白鑞金’s 湖庵 アルコール・薬物依存/慢性うつ病

二代目タマとともに琵琶湖畔で暮らす。 アルコール・薬物依存症者。慢性うつ病者。日記・コラム。

自由律俳句──二〇一七年二月二十五日(2)

2017年02月25日 | 日記・エッセイ・コラム

アルコールとフィッツジェラルド。センチメンタルな読解は何も生まない。比較的若年層にとって、このことは大変重要な意義を持ってくるに違いない。アルコールや薬物と、脳内分泌物質の化学合成並びにその効果。デリダによるプラトン読解における「治療薬/毒薬」について。デリダの論考では、古代ギリシアにおける「治療薬/毒薬」の間の境界線は極めて濃い政治的=イデオロギー的な色彩を持つと指摘されている。カフカに言わせればこの境界線は「移動する」と言うだろうし、ドゥルーズ&ガタリなら境界線の消滅とは言わず、境界線はその都度その都度で「可動的」だと述べるに違いない。実を言うと医学的な臨床現場においても「治療薬/毒薬」の間の境界線などほとんど何も解明されてなどいないに等しい。第一、作用の変化が余りにも多彩過ぎる。無数に等しい。しかし無数に等しいということは究極の多様性を現わしている。要するに一般的に遍在することと同じである。究極の多様性は逆に一般的なもの、例えば「空気」など、と同一であるということだ。「多頭は無頭である」。だから、とりわけアルコールから薬物への需要の移動、また同時にアルコールと薬物の需要の混交、さらにはアルコール/薬物から切り離された場所に行けば当然のように遥かに高く要求されてくる新しい薬物への欲望。分泌される無数の脳内分泌物質の諸作用について、関心を持たない化学者はどこにもいないに違いない。

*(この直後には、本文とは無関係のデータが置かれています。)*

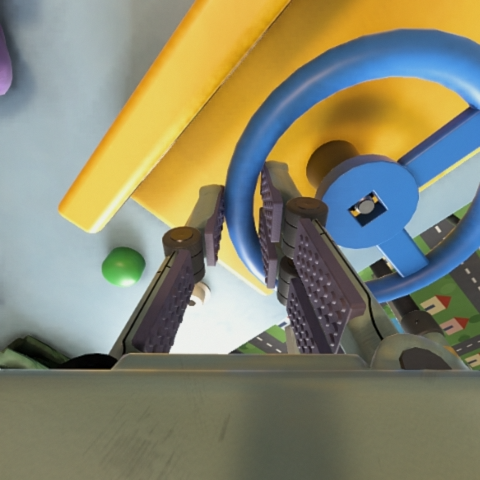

「『ずいぶん何年もお会いしませんでしたわね』と、デイズィが言った。いかにもさりげない声である。『この十一月で五年です』そう言ったギャツビー」(フィッツジェラルド「グレート・ギャツビー・P.142」新潮文庫)

「ぼくは中にはいった──はいる前に、台所で、調理用の焜炉(こんろ)をひっくりかえさぬ程度に、できうるかぎりの物音をたてた──けれども、彼らの耳には一つとして聞えなかったにちがいない。二人は寝椅子に両端をおろし、どちらかが何かをたずねたところ、二人とも何かを考えているところか、お互いに顔を見合わせている。狼狽(ろうばい)の色は、二人から跡形もなく消え失(う)せていた。デイズィの顔は涙によごれていたが、ぼくがはいって行くと、彼女はひょいと立ちあがって、鏡の前に行き、ハンケチで顔を拭(ふ)きはじめた。ギャツビーのほうにはしかし、なんとも不思議な変化が現われていた。顔は文字どおり輝くばかり。歓喜の身ぶり一つ見せずとも、いままではなかった幸福感が、彼の身体(からだ)から放射してその小さな居間にあふれている」(フィッツジェラルド「グレート・ギャツビー・P.145」新潮文庫)

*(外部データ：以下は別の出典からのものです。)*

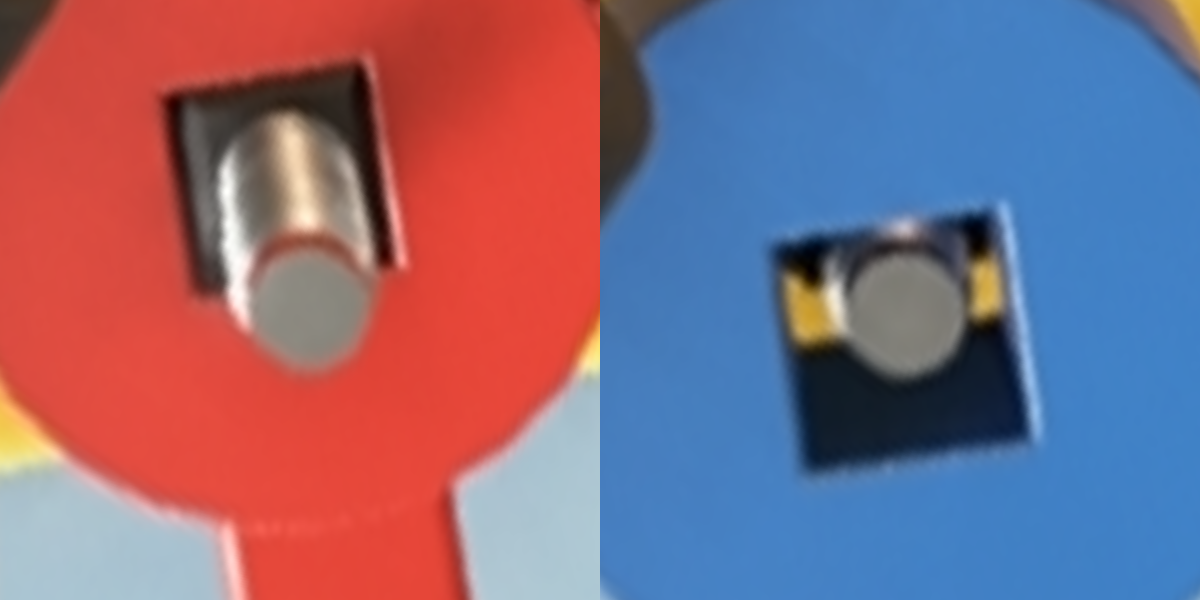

「狼狽と、理不尽な歓喜を通り抜けて、いまは、彼女が姿を現わしたことに対する驚異に心を奪われているのだ。彼は長いあいだこのことばかりを思い描いてきた。結末に行きつくまでの過程をそっくり夢に描き、いわば、思考を絶する激しさで歯をくいしばって待っていたのだ。いまはその反動で、巻きすぎた時計のように、ゼンマイがほぐれているところだろう」(フィッツジェラルド「グレート・ギャツビー・P.150」新潮文庫)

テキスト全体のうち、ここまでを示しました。